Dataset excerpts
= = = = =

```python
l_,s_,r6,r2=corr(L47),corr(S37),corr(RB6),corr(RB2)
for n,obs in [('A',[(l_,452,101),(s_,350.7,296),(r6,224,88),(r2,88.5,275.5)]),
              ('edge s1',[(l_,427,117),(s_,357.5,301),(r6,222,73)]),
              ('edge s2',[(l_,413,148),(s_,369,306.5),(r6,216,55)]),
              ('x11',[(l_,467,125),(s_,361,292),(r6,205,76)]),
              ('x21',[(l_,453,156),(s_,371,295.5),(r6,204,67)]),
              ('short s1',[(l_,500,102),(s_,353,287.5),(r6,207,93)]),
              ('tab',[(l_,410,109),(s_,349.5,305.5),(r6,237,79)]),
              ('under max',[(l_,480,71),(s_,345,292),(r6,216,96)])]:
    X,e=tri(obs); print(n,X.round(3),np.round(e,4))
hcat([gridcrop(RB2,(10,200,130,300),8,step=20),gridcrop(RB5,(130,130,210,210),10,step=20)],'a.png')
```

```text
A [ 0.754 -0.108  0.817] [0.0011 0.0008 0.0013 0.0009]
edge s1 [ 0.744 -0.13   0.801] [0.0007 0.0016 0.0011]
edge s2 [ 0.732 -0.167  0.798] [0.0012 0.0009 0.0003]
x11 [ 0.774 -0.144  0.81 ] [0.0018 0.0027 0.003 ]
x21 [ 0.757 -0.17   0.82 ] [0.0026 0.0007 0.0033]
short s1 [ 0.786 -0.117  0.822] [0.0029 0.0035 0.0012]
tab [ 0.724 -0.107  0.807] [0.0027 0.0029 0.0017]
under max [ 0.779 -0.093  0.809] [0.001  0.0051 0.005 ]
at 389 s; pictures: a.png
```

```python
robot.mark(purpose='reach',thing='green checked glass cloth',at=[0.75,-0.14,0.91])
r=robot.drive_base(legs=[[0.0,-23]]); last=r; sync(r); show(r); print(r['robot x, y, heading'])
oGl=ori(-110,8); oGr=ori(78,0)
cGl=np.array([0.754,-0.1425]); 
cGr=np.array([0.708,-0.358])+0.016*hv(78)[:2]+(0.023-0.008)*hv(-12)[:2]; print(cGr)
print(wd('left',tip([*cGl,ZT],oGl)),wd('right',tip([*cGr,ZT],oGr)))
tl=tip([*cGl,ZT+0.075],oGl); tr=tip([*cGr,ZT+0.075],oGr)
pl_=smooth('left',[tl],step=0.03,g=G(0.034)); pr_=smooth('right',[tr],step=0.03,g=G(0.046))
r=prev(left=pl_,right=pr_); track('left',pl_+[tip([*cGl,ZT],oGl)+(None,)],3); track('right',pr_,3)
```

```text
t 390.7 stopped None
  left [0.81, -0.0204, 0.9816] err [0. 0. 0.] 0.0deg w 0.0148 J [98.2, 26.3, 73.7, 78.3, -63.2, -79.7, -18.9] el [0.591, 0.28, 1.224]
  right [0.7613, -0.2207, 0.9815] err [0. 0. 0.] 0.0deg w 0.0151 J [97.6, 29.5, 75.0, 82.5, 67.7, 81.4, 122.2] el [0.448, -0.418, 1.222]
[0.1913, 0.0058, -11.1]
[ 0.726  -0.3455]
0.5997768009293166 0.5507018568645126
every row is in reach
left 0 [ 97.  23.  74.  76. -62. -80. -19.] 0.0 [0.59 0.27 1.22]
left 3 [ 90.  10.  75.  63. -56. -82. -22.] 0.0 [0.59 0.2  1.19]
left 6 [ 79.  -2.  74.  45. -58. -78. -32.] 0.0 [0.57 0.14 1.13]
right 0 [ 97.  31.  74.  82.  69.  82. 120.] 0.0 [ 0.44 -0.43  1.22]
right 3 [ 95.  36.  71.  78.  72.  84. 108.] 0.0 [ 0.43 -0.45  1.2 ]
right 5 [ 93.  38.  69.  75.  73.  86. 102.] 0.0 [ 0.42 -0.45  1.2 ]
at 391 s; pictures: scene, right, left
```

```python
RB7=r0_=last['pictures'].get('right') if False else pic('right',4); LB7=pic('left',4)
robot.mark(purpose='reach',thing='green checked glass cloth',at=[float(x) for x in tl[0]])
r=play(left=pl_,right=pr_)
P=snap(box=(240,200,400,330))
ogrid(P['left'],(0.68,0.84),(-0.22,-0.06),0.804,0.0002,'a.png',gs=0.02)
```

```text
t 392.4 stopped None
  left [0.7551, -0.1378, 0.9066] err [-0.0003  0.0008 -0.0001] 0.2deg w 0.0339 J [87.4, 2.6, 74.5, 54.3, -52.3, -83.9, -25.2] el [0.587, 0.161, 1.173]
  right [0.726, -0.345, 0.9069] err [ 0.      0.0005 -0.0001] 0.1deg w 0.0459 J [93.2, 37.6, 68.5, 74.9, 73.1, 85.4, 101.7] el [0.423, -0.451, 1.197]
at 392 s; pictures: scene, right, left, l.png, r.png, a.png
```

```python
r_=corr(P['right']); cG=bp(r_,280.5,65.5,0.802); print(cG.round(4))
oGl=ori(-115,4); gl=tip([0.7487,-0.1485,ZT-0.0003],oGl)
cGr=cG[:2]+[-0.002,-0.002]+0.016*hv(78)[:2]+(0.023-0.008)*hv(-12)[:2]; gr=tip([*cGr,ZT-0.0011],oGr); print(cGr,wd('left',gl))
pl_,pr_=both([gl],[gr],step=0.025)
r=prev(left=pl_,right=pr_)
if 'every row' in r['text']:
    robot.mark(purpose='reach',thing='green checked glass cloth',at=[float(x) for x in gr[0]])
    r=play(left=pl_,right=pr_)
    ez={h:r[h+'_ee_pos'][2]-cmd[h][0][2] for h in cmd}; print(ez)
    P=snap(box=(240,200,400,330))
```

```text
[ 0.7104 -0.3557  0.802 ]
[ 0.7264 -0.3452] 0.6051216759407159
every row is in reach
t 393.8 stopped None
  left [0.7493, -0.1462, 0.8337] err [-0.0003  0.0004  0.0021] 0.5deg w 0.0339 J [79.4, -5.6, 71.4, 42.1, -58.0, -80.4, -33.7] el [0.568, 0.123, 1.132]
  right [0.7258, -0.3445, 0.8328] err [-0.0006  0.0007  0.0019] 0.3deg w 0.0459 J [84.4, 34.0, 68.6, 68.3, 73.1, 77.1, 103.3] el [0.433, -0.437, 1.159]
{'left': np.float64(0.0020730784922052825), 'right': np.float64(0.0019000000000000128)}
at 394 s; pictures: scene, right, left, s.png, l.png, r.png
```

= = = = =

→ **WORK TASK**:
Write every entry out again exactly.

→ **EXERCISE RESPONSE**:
```python
l_,s_,r6,r2=corr(L47),corr(S37),corr(RB6),corr(RB2)
for n,obs in [('A',[(l_,452,101),(s_,350.7,296),(r6,224,88),(r2,88.5,275.5)]),
              ('edge s1',[(l_,427,117),(s_,357.5,301),(r6,222,73)]),
              ('edge s2',[(l_,413,148),(s_,369,306.5),(r6,216,55)]),
              ('x11',[(l_,467,125),(s_,361,292),(r6,205,76)]),
              ('x21',[(l_,453,156),(s_,371,295.5),(r6,204,67)]),
              ('short s1',[(l_,500,102),(s_,353,287.5),(r6,207,93)]),
              ('tab',[(l_,410,109),(s_,349.5,305.5),(r6,237,79)]),
              ('under max',[(l_,480,71),(s_,345,292),(r6,216,96)])]:
    X,e=tri(obs); print(n,X.round(3),np.round(e,4))
hcat([gridcrop(RB2,(10,200,130,300),8,step=20),gridcrop(RB5,(130,130,210,210),10,step=20)],'a.png')
```

```text
A [ 0.754 -0.108  0.817] [0.0011 0.0008 0.0013 0.0009]
edge s1 [ 0.744 -0.13   0.801] [0.0007 0.0016 0.0011]
edge s2 [ 0.732 -0.167  0.798] [0.0012 0.0009 0.0003]
x11 [ 0.774 -0.144  0.81 ] [0.0018 0.0027 0.003 ]
x21 [ 0.757 -0.17   0.82 ] [0.0026 0.0007 0.0033]
short s1 [ 0.786 -0.117  0.822] [0.0029 0.0035 0.0012]
tab [ 0.724 -0.107  0.807] [0.0027 0.0029 0.0017]
under max [ 0.779 -0.093  0.809] [0.001  0.0051 0.005 ]
at 389 s; pictures: a.png
```

```python
robot.mark(purpose='reach',thing='green checked glass cloth',at=[0.75,-0.14,0.91])
r=robot.drive_base(legs=[[0.0,-23]]); last=r; sync(r); show(r); print(r['robot x, y, heading'])
oGl=ori(-110,8); oGr=ori(78,0)
cGl=np.array([0.754,-0.1425]); 
cGr=np.array([0.708,-0.358])+0.016*hv(78)[:2]+(0.023-0.008)*hv(-12)[:2]; print(cGr)
print(wd('left',tip([*cGl,ZT],oGl)),wd('right',tip([*cGr,ZT],oGr)))
tl=tip([*cGl,ZT+0.075],oGl); tr=tip([*cGr,ZT+0.075],oGr)
pl_=smooth('left',[tl],step=0.03,g=G(0.034)); pr_=smooth('right',[tr],step=0.03,g=G(0.046))
r=prev(left=pl_,right=pr_); track('left',pl_+[tip([*cGl,ZT],oGl)+(None,)],3); track('right',pr_,3)
```

```text
t 390.7 stopped None
  left [0.81, -0.0204, 0.9816] err [0. 0. 0.] 0.0deg w 0.0148 J [98.2, 26.3, 73.7, 78.3, -63.2, -79.7, -18.9] el [0.591, 0.28, 1.224]
  right [0.7613, -0.2207, 0.9815] err [0. 0. 0.] 0.0deg w 0.0151 J [97.6, 29.5, 75.0, 82.5, 67.7, 81.4, 122.2] el [0.448, -0.418, 1.222]
[0.1913, 0.0058, -11.1]
[ 0.726  -0.3455]
0.5997768009293166 0.5507018568645126
every row is in reach
left 0 [ 97.  23.  74.  76. -62. -80. -19.] 0.0 [0.59 0.27 1.22]
left 3 [ 90.  10.  75.  63. -56. -82. -22.] 0.0 [0.59 0.2  1.19]
left 6 [ 79.  -2.  74.  45. -58. -78. -32.] 0.0 [0.57 0.14 1.13]
right 0 [ 97.  31.  74.  82.  69.  82. 120.] 0.0 [ 0.44 -0.43  1.22]
right 3 [ 95.  36.  71.  78.  72.  84. 108.] 0.0 [ 0.43 -0.45  1.2 ]
right 5 [ 93.  38.  69.  75.  73.  86. 102.] 0.0 [ 0.42 -0.45  1.2 ]
at 391 s; pictures: scene, right, left
```

```python
RB7=r0_=last['pictures'].get('right') if False else pic('right',4); LB7=pic('left',4)
robot.mark(purpose='reach',thing='green checked glass cloth',at=[float(x) for x in tl[0]])
r=play(left=pl_,right=pr_)
P=snap(box=(240,200,400,330))
ogrid(P['left'],(0.68,0.84),(-0.22,-0.06),0.804,0.0002,'a.png',gs=0.02)
```

```text
t 392.4 stopped None
  left [0.7551, -0.1378, 0.9066] err [-0.0003  0.0008 -0.0001] 0.2deg w 0.0339 J [87.4, 2.6, 74.5, 54.3, -52.3, -83.9, -25.2] el [0.587, 0.161, 1.173]
  right [0.726, -0.345, 0.9069] err [ 0.      0.0005 -0.0001] 0.1deg w 0.0459 J [93.2, 37.6, 68.5, 74.9, 73.1, 85.4, 101.7] el [0.423, -0.451, 1.197]
at 392 s; pictures: scene, right, left, l.png, r.png, a.png
```

```python
r_=corr(P['right']); cG=bp(r_,280.5,65.5,0.802); print(cG.round(4))
oGl=ori(-115,4); gl=tip([0.7487,-0.1485,ZT-0.0003],oGl)
cGr=cG[:2]+[-0.002,-0.002]+0.016*hv(78)[:2]+(0.023-0.008)*hv(-12)[:2]; gr=tip([*cGr,ZT-0.0011],oGr); print(cGr,wd('left',gl))
pl_,pr_=both([gl],[gr],step=0.025)
r=prev(left=pl_,right=pr_)
if 'every row' in r['text']:
    robot.mark(purpose='reach',thing='green checked glass cloth',at=[float(x) for x in gr[0]])
    r=play(left=pl_,right=pr_)
    ez={h:r[h+'_ee_pos'][2]-cmd[h][0][2] for h in cmd}; print(ez)
    P=snap(box=(240,200,400,330))
```

```text
[ 0.7104 -0.3557  0.802 ]
[ 0.7264 -0.3452] 0.6051216759407159
every row is in reach
t 393.8 stopped None
  left [0.7493, -0.1462, 0.8337] err [-0.0003  0.0004  0.0021] 0.5deg w 0.0339 J [79.4, -5.6, 71.4, 42.1, -58.0, -80.4, -33.7] el [0.568, 0.123, 1.132]
  right [0.7258, -0.3445, 0.8328] err [-0.0006  0.0007  0.0019] 0.3deg w 0.0459 J [84.4, 34.0, 68.6, 68.3, 73.1, 77.1, 103.3] el [0.433, -0.437, 1.159]
{'left': np.float64(0.0020730784922052825), 'right': np.float64(0.0019000000000000128)}
at 394 s; pictures: scene, right, left, s.png, l.png, r.png
```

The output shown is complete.